2. Research in parallel. Three investigation tracks running simultaneously informed each other. Learning about CDP from metro-mcp research helped clarify why the accessibility tree approach from ios-simulator-skill is cheaper than screenshots.
3. Layer for independent adoption. Each layer is designed to be independently useful. metro-mcp works without the screenshot hook. The screenshot hook works without cmux. The goal is to let the user adopt one layer at a time instead of all-or-nothing.
4. Prefer cheap signals by default. Accessibility tree (10-50 tokens) over screenshots (1,600-6,300 tokens). get_bundle_errors (one call) over reading Metro logs (scroll through everything). Whether this actually plays out in debugging sessions depends on how Claude weighs the choices — which is part of what I'll learn by using it.
What's Still a Gap
- Simulator embedding in cmux — The dream. No plugin API for custom visual surfaces exists yet.
- Continuous Metro log streaming — metro-mcp buffers logs but doesn't push. A background watcher script piping to cmux sidebar would close this.
- Hot reload awareness — Claude doesn't know when Metro finishes a hot reload. A hook detecting reload completion + screenshot would tighten the feedback loop.
- Autonomous test flow execution — The skill and tools are wired up. Whether Claude actually executes end-to-end flows cleanly (crawl all screens, check accessibility, report bugs) is untested.

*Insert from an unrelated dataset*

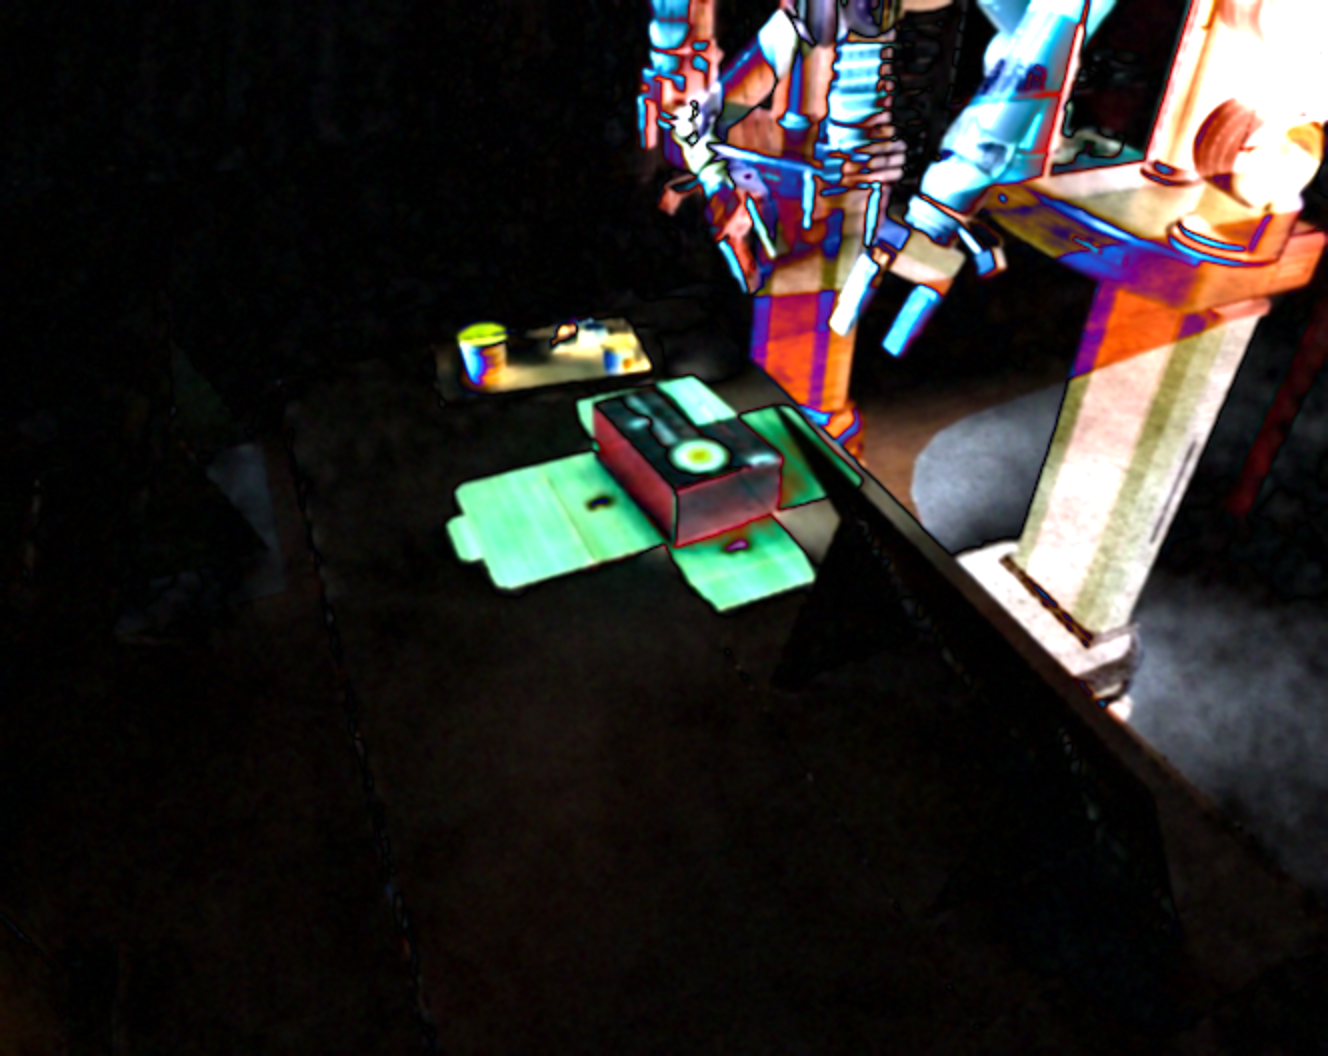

- Real-world validation — Everything above is a design. The lessons learned post comes after I've actually debugged something with it and shipped a release through it.
The design is a step toward closing the gap between mobile and web DX in Claude Code. Whether it actually feels that way in practice is something I'll find out when I put it through real work.